Schwächeperiode wie 2008

 Schlimmer noch: Hillary Clinton, Ex-First-Lady, Ex-Senatorin und Ex-Außenministerin erlebt zurzeit eine Schlappe nach der anderen. Zehn der letzten 17 Vorwahlen hat sie gegen Sanders, den alten, linken Recken verloren. Es ist das Gegenteil von dem, was Amerikaner Momentum nennen: den Schwung eines guten Laufs mitnehmen. Dieses Momentum geht ihr auf den letzten Metern des Nominierungsrennens aus und weckt Erinnerungen an die Vorwahlen von 2008. Damals galt sie schon einmal als "natürliche" Kandidatin, bis ihr nach 21 Siegen noch ein gewisser Barack Obama die Nominierung entriss.

Was hat Sanders, was Hillary Clinton nicht hat?

Wohl kaum jemand hätte zu Beginn der Vorwahlen im Februar gedacht, dass mit Bernie Sanders, 74, ausgerechnet ein selbsternannter "demokratischer Sozialist" der erfahrenden Clinton derart das Leben schwer machen würde. Allein schon seine Selbstbezeichnung hätte vor Kurzem noch den Großteil der Amerikaner abgeschreckt. Und doch: Sanders kommt an. Vor allem junge Menschen fasziniert der alte Mann mit seinen Forderungen nach sozialem Ausgleich. In Deutschland wäre er vermutlich Grüner geworden, oder linker Sozialdemokrat.

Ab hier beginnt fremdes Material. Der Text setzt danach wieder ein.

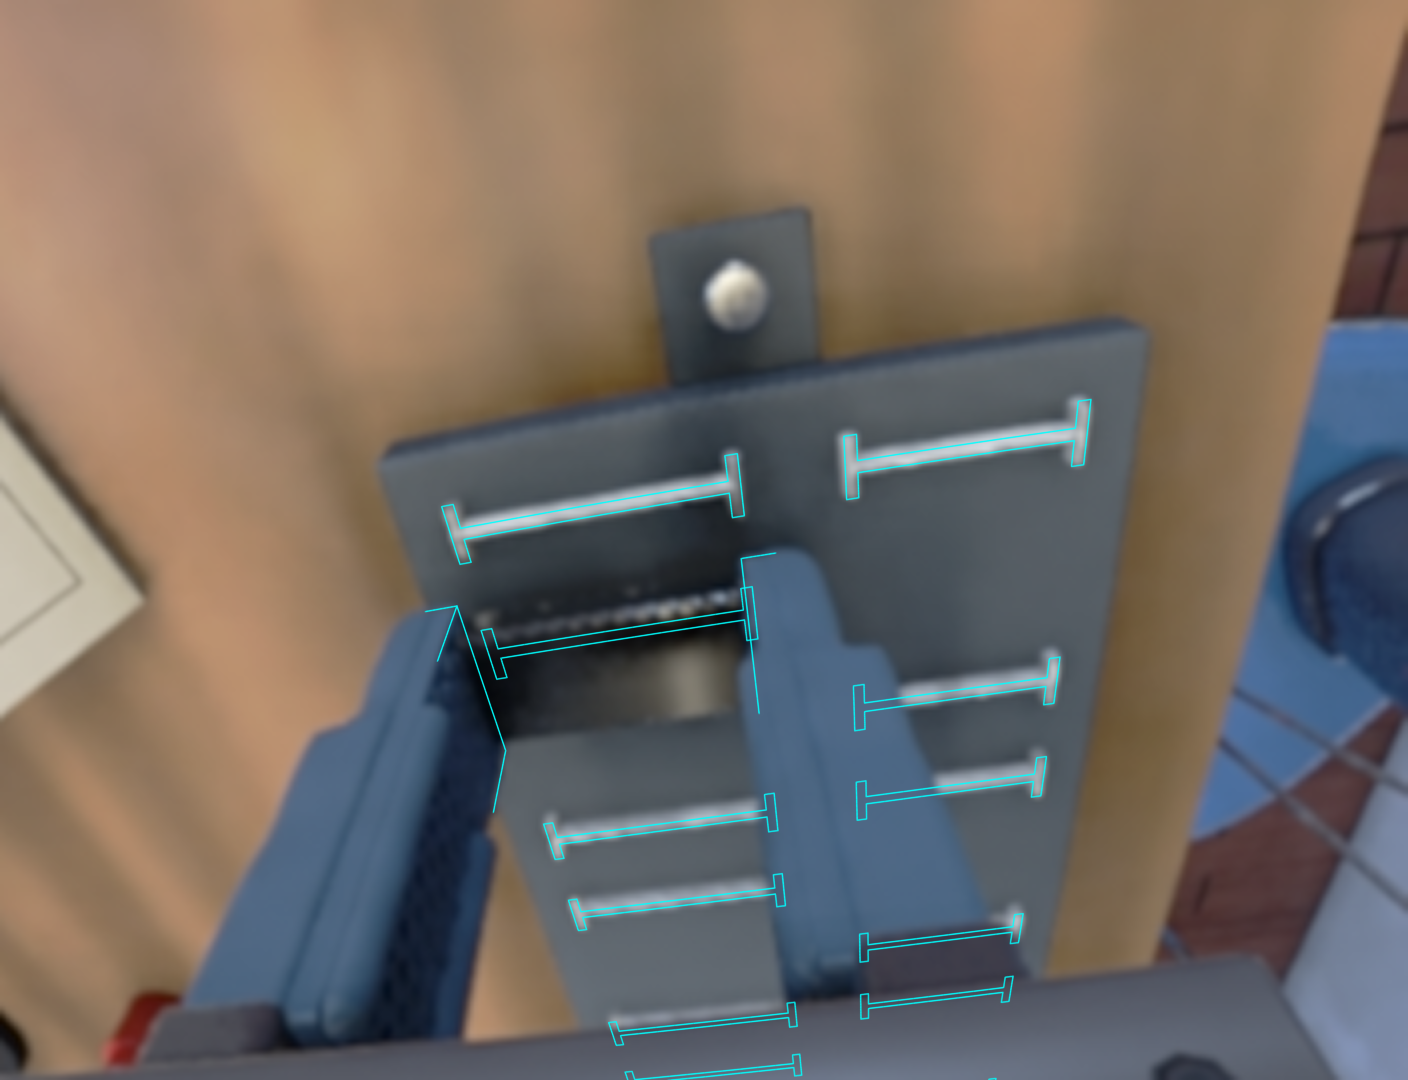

Genau wie Donald Trump erreicht Bernie Sanders die Enttäuschten und Ernüchterten, die vom Wirtschaftsaufschwung nicht profitieren, deren Zukunft schon verbaut erscheint, bevor sie überhaupt begonnen hat und die die politische Kaste in Washington geringschätzen. Damit positioniert er sich als Opposition zu Hillary Clinton, die wie kaum sonst jemand für das Polit-Establishment steht und deren Wahlkampf aus einem einzigen "Weiter so!" besteht. Nur leider ist es genau diese Art von Botschaft, die demokratisch gesinnte US-Bürger eben nicht (mehr) hören wollen. Zumal es um die Glaubwürdigkeit Clintons ohnehin nicht zum Besten steht.

 Natürlich: Gefährlich werden kann ihr Sanders nicht mehr. Clinton braucht gerade einmal noch 160 Delegierte, um beim Parteitag im Juli die notwendige Mehrheit für die Nominierung zu bekommen. Das sollte ihr in den noch ausstehenden elf Vorwahlen locker gelingen. Und doch wird ihre Kandidatur überschattet sein von dem Makel, nur halb unangefochten die Nummer eins der Partei zu sein. Insgesamt hat sie bislang "nur" 26 von 46 Vorwahlen gewonnen. Ihr republikanische Widersacher Donald Trump 29 von 44, und das mit deutlich mehr innerparteilicher Konkurrenz sowie noch sieben ausstehenden Abstimmungen ohne Gegenkandidaten. Der Glanz des strahlenden Siegers, ein nicht zu verachtender Faktor im US-Wahlkampf, jedenfalls geht derzeit von Donald Trump aus - nicht von Hillary Clinton.